His survival depended on medical interventions such as tube feeding and constant care. What remained was biological existence, sustained by technology and routine medical support, rather than the conscious life most people associate with personhood. The legal landscape surrounding such situations in India has evolved slowly. In 2018, the Supreme Court recognised passive euthanasia and upheld the validity of living wills, allowing individuals to specify in advance whether they would want life-support treatment if they became terminally ill or permanently incapacitated. The judgment, delivered in the Common Cause case, was framed around the constitutional principles of personal liberty and dignity under Article 21. Yet the practical difficulty lies precisely in cases like Mr Rana’s, where no such directive exists.

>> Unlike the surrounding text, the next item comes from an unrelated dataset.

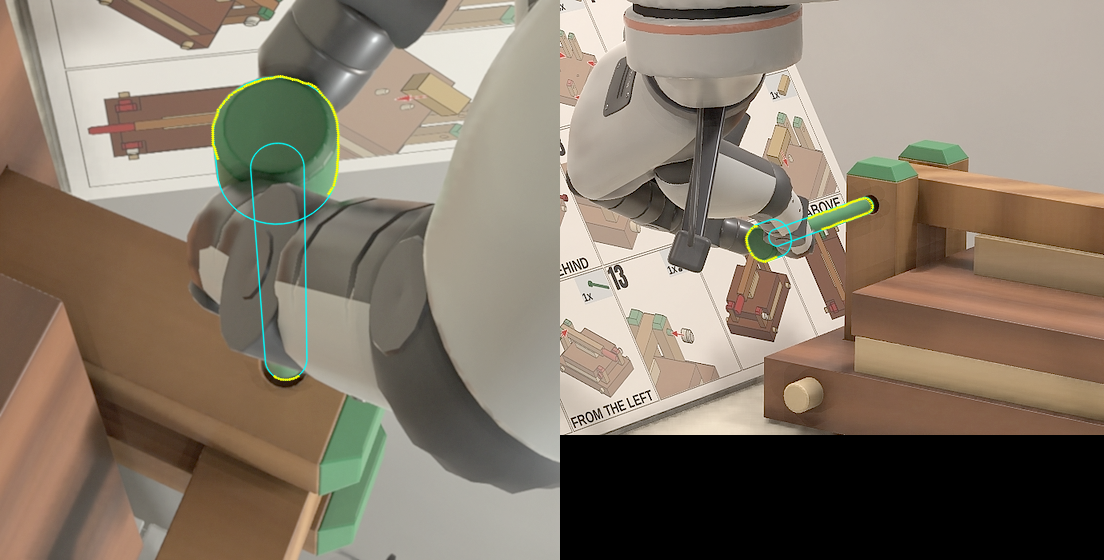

Living wills remain rare in India, partly because conversations about death are culturally uncomfortable and legally unfamiliar.

Families and courts are therefore left to make decisions under circumstances of emotional distress, medical uncertainty, and ethical ambiguity. In permitting doctors to consider withdrawing treatment after evaluation by medical boards, the Supreme Court has effectively acknowledged that prolonged mechanical survival cannot automatically override considerations of human dignity. This does not legalise active euthanasia, which remains prohibited under Indian law. Instead, it recognises that allowing a natural death may sometimes be the more humane course when medical science offers no realistic hope of recovery. The implications extend beyond one courtroom decision. India’s healthcare system is already under strain, and prolonged end-of-life care can impose enormous financial and emotional burdens on families. For many households, the costs of sustaining irreversible conditions can erode savings accumulated over a lifetime.

The Rana case exposes a reality that thousands of families quietly confront in hospitals and homes across the country. But the judgment should not be seen merely as an administrative solution to suffering. It highlights a deeper need for public engagement with end-of-life planning. Living wills, palliative care and ethical medical guidelines remain poorly understood outside specialised legal or medical circles. Without broader awareness, similar cases will continue to reach courts after years of anguish. Ultimately, the Supreme Court has not declared that life can be ended at will. What it has affirmed is something subtler but equally profound: that dignity, autonomy, and compassion must remain central to how society understands the final chapter of human life.